Regarding Stockholm's peripheral defence, the surrounding waterways were utilized, and the passages between them were secured with about thirty fortifications of varying sizes, approximately 15-20 kilometers as the crow flies from the center of Stockholm.

The defence line was officially called the "Outer H Line," (yttre H-linjen) which stands for the outer main defence line, but it was commonly referred to as the "Sausage Line" (Korvlinjen) due to its sausage-like appearance. The typical "infantry sausages," officially known as "covered infantry and machine gun emplacements of concrete," were mainly constructed based on the same principle. The main part was buried underground, while the semi-circular roofs and embrasures rose low above the ground. The roofs could also be concealed under a layer of soil and vegetation. In combat situations, it was difficult to distinguish an infantry sausage from the softly rounded rock formations in the Swedish landscape.

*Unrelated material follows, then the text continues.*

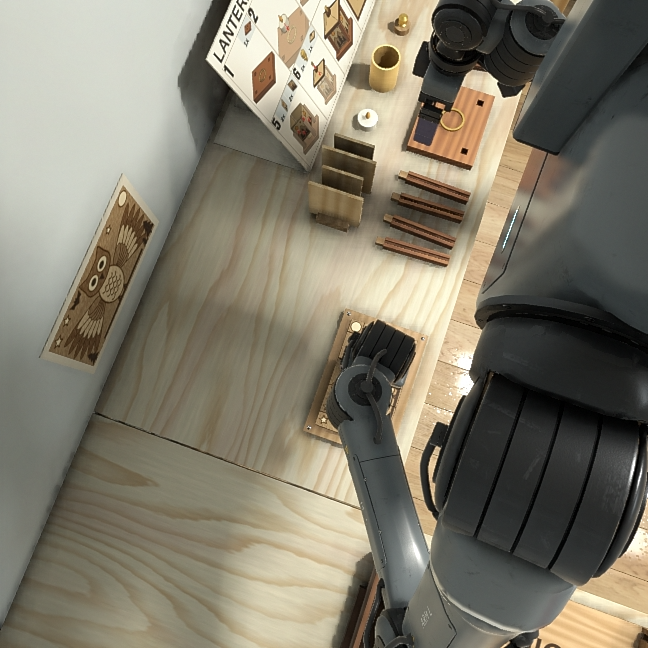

The entire construction, consisting of the Northern Front and Southern Front, was financed by private individuals who gathered in the "Society for Stockholm's Permanent Defence" and the "Palmqvist Foundation for Stockholm's Fortification." The actual construction work was carried out by military engineering units under civilian leadership. Subsequently, the facilities were donated to the military.

The Sausage Line was primarily intended to be manned by infantry from the Landstorm, which consisted of conscripts older than 32 years armed with standard rifles, at most about 40,000 soldiers. This was before the consideration of armored vehicles or aerial attacks and when machine guns were still uncommon. The defence line was part of the defence organization until 1952. After 1921–1922 and during the interwar period, no further expansions of the defence line were made.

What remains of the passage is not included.